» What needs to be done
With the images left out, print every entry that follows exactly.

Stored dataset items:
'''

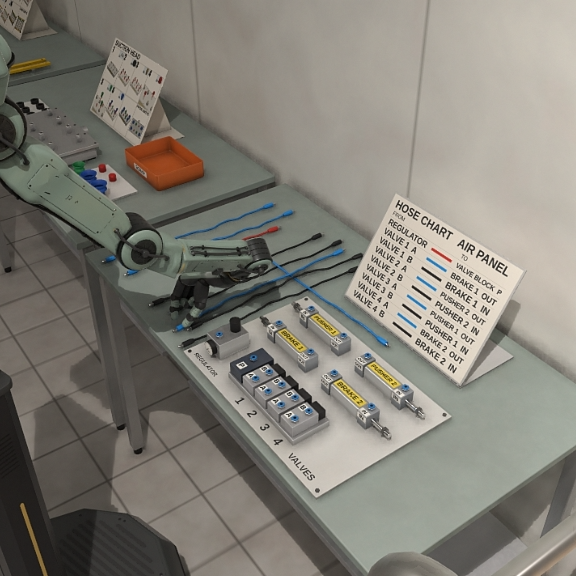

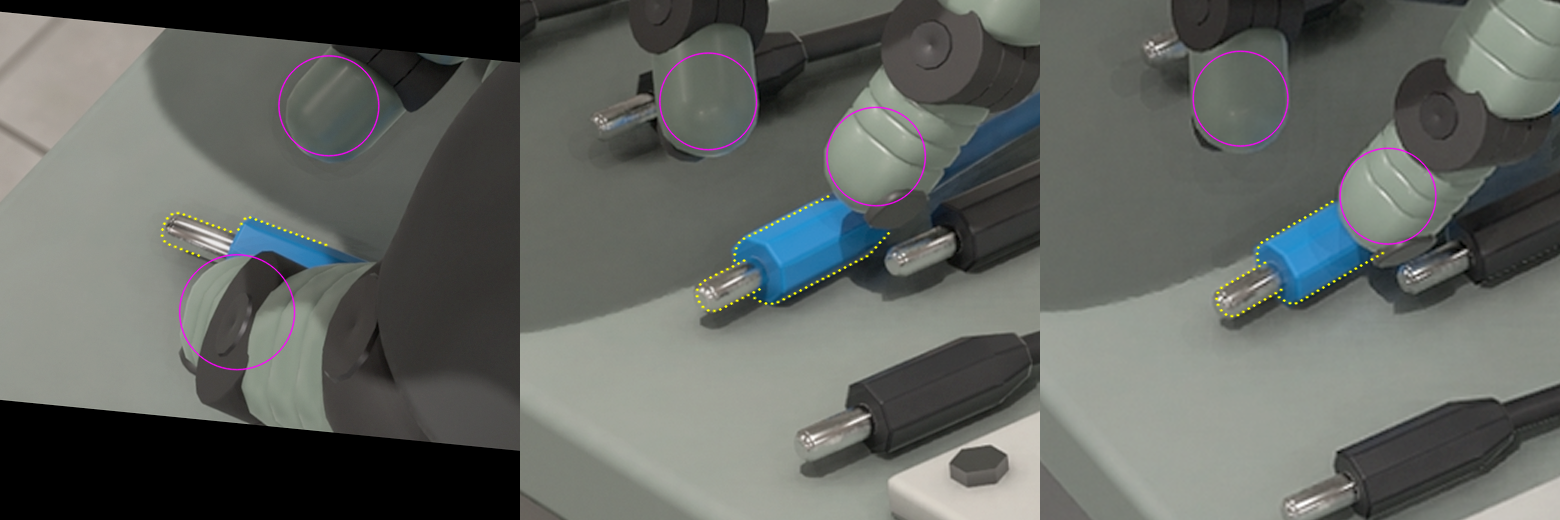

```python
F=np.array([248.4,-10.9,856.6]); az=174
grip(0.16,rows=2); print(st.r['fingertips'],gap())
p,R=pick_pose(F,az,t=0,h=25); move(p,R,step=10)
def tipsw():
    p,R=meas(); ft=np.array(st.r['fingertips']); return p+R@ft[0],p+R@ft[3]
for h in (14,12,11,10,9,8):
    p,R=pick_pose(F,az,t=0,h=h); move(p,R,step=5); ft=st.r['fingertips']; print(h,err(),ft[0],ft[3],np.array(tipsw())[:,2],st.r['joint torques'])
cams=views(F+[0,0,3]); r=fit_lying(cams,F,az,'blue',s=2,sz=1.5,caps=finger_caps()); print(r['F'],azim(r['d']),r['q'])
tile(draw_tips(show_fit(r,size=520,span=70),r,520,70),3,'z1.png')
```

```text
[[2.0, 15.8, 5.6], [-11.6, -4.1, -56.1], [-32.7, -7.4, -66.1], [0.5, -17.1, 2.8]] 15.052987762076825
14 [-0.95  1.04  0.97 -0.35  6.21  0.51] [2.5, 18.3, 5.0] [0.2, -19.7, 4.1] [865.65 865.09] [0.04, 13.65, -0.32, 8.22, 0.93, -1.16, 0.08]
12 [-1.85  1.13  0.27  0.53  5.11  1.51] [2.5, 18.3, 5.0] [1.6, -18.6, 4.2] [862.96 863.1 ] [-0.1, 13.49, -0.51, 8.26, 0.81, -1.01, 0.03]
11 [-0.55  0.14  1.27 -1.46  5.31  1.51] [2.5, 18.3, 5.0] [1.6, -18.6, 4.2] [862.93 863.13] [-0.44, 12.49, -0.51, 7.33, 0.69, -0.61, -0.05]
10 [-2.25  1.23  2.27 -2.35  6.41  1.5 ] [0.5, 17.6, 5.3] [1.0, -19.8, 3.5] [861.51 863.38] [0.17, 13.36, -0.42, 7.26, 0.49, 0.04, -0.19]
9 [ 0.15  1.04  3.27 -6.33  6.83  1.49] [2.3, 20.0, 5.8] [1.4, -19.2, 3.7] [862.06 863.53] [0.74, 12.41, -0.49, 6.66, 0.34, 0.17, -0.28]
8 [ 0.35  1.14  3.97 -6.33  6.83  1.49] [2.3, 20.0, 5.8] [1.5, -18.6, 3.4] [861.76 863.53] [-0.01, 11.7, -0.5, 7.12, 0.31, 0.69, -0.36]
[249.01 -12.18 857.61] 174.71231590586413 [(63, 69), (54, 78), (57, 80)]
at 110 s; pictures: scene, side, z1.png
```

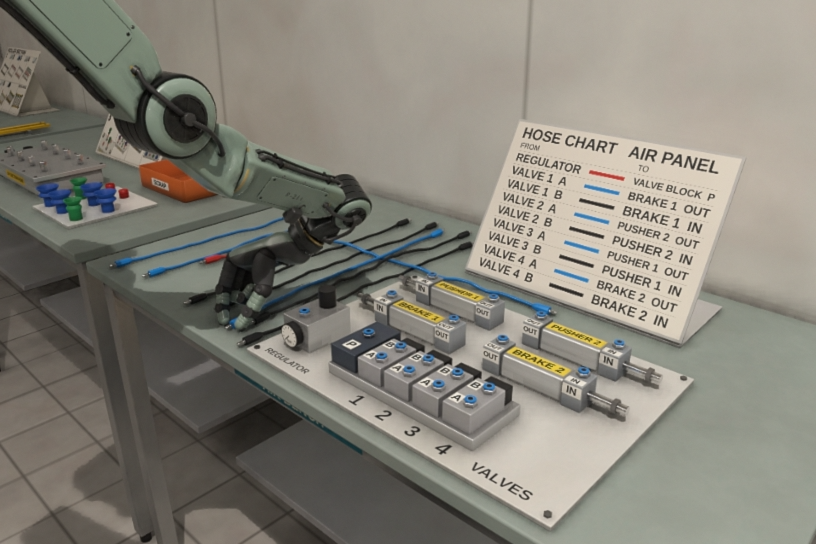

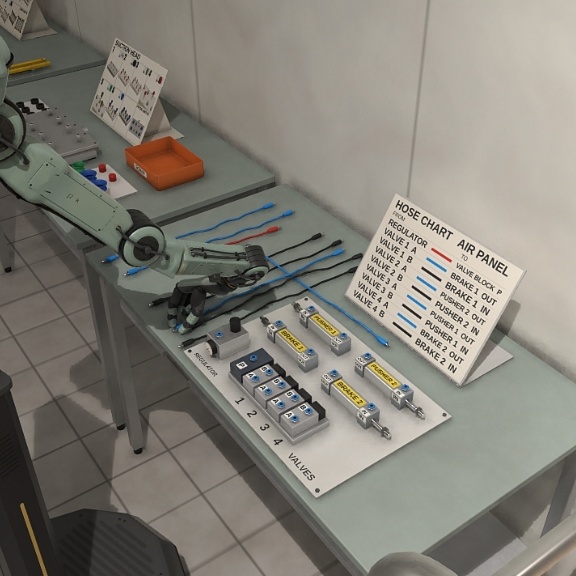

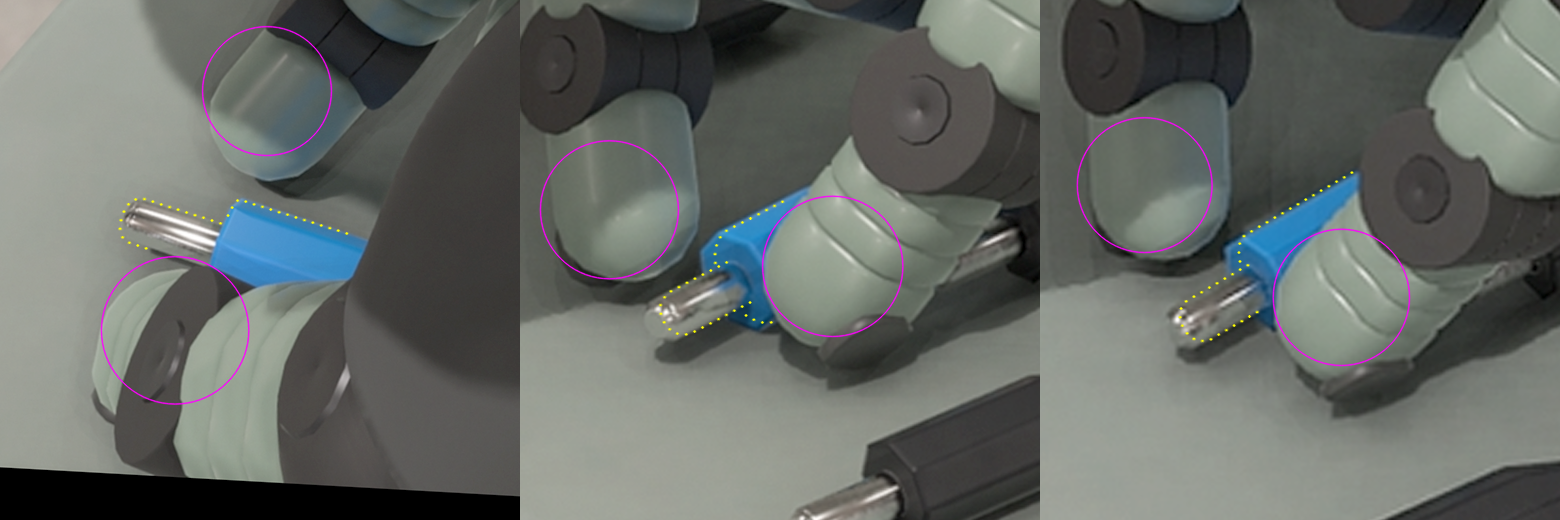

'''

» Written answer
```python
F=np.array([248.4,-10.9,856.6]); az=174
grip(0.16,rows=2); print(st.r['fingertips'],gap())
p,R=pick_pose(F,az,t=0,h=25); move(p,R,step=10)
def tipsw():
    p,R=meas(); ft=np.array(st.r['fingertips']); return p+R@ft[0],p+R@ft[3]
for h in (14,12,11,10,9,8):
    p,R=pick_pose(F,az,t=0,h=h); move(p,R,step=5); ft=st.r['fingertips']; print(h,err(),ft[0],ft[3],np.array(tipsw())[:,2],st.r['joint torques'])
cams=views(F+[0,0,3]); r=fit_lying(cams,F,az,'blue',s=2,sz=1.5,caps=finger_caps()); print(r['F'],azim(r['d']),r['q'])
tile(draw_tips(show_fit(r,size=520,span=70),r,520,70),3,'z1.png')
```

```text
[[2.0, 15.8, 5.6], [-11.6, -4.1, -56.1], [-32.7, -7.4, -66.1], [0.5, -17.1, 2.8]] 15.052987762076825
14 [-0.95  1.04  0.97 -0.35  6.21  0.51] [2.5, 18.3, 5.0] [0.2, -19.7, 4.1] [865.65 865.09] [0.04, 13.65, -0.32, 8.22, 0.93, -1.16, 0.08]
12 [-1.85  1.13  0.27  0.53  5.11  1.51] [2.5, 18.3, 5.0] [1.6, -18.6, 4.2] [862.96 863.1 ] [-0.1, 13.49, -0.51, 8.26, 0.81, -1.01, 0.03]
11 [-0.55  0.14  1.27 -1.46  5.31  1.51] [2.5, 18.3, 5.0] [1.6, -18.6, 4.2] [862.93 863.13] [-0.44, 12.49, -0.51, 7.33, 0.69, -0.61, -0.05]
10 [-2.25  1.23  2.27 -2.35  6.41  1.5 ] [0.5, 17.6, 5.3] [1.0, -19.8, 3.5] [861.51 863.38] [0.17, 13.36, -0.42, 7.26, 0.49, 0.04, -0.19]
9 [ 0.15  1.04  3.27 -6.33  6.83  1.49] [2.3, 20.0, 5.8] [1.4, -19.2, 3.7] [862.06 863.53] [0.74, 12.41, -0.49, 6.66, 0.34, 0.17, -0.28]
8 [ 0.35  1.14  3.97 -6.33  6.83  1.49] [2.3, 20.0, 5.8] [1.5, -18.6, 3.4] [861.76 863.53] [-0.01, 11.7, -0.5, 7.12, 0.31, 0.69, -0.36]
[249.01 -12.18 857.61] 174.71231590586413 [(63, 69), (54, 78), (57, 80)]
at 110 s; pictures: scene, side, z1.png
```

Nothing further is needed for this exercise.